Now let's see how Result<T> handles operations that can fail:

using Bogoware.Monads;

// Using Result<T> for explicit error handling
public Result<User> CreateUserSafe(string email, string password)
{
return ValidateEmail(email)
.Bind(() => ValidatePassword(password))
.Map(() => new User(email, password));
}

public Result<Unit> ValidateEmail(string email)
{
if (string.IsNullOrEmpty(email) || !email.Contains("@"))
return Result.Failure<Unit>("Invalid email address");

return Result.Unit;
}

public Result<Unit> ValidatePassword(string password)
{
if (password.Length < 8)
return Result.Failure<Unit>("Password must be at least 8 characters");

return Result.Unit;
}

// Usage
var successResult = CreateUserSafe("john@example.com", "secure123");
var failureResult = CreateUserSafe("invalid-email", "short");

successResult.Match(
user => $"User created: {user.Email}",
error => $"Error: {error.Message}"
);

Introduction to Monads

Monads are powerful tools for modeling operations in a functional way, making them a cornerstone of functional programming. For the purpose of this introduction, we can consider monads as an abstraction of a safe container that encapsulates the result of an operation.

They provide methods that enable manipulation of the result in a safe manner, ensuring that the execution flow follows the "happy" path in case of success and the "unhappy" path in case of failure. This model is also known as railway-oriented programming.

By employing monads, code can be protected from further processing in case of errors or missing data.

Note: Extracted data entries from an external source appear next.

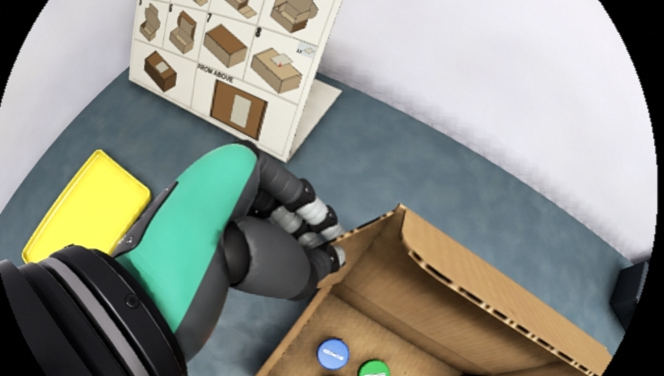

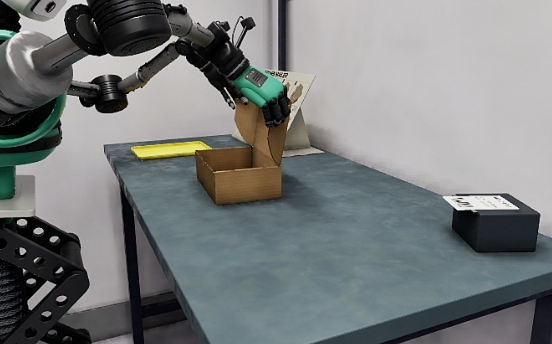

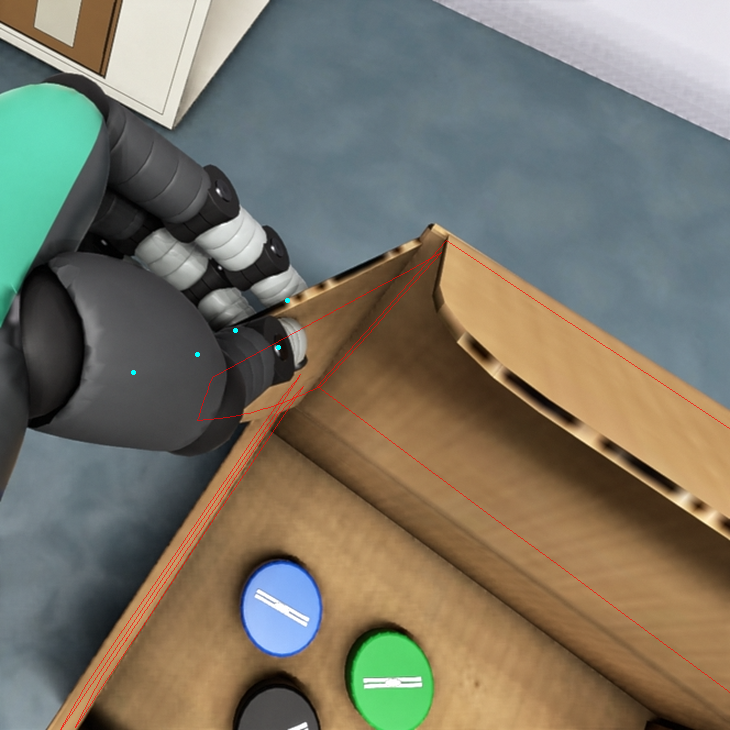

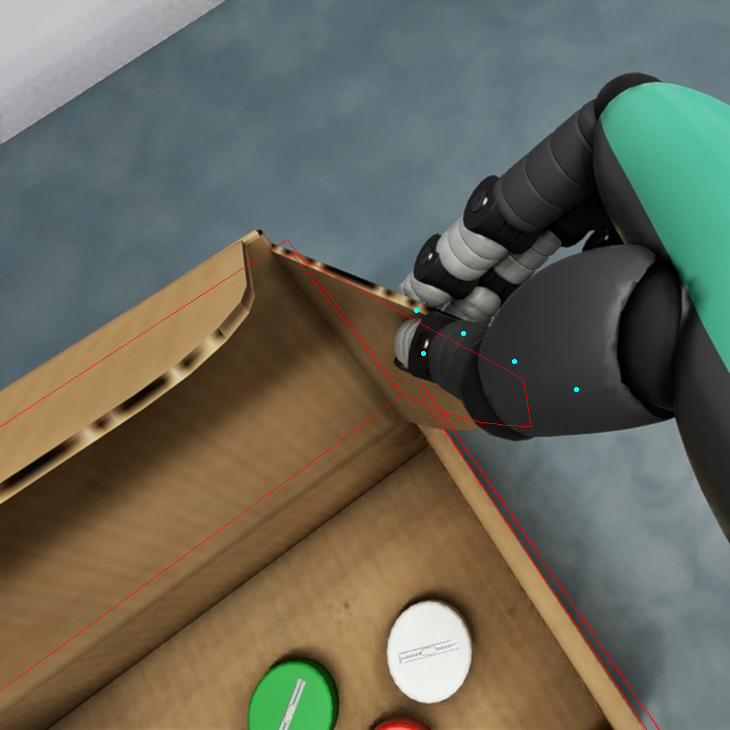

Adopting a functional approach offers benefits such as increased readability, improved reasoning capabilities, and more robust and error-resistant code.

Library Overview

This library provides two well-known monads:

MonadPurpose
Result<T>Model operations that can fail
Maybe<T>Model operations that can optionally return a value

Additionally, the library provides the Error abstract class, which complements the Result<T> monad and offers an ergonomic approach to error management at an application-wide scale.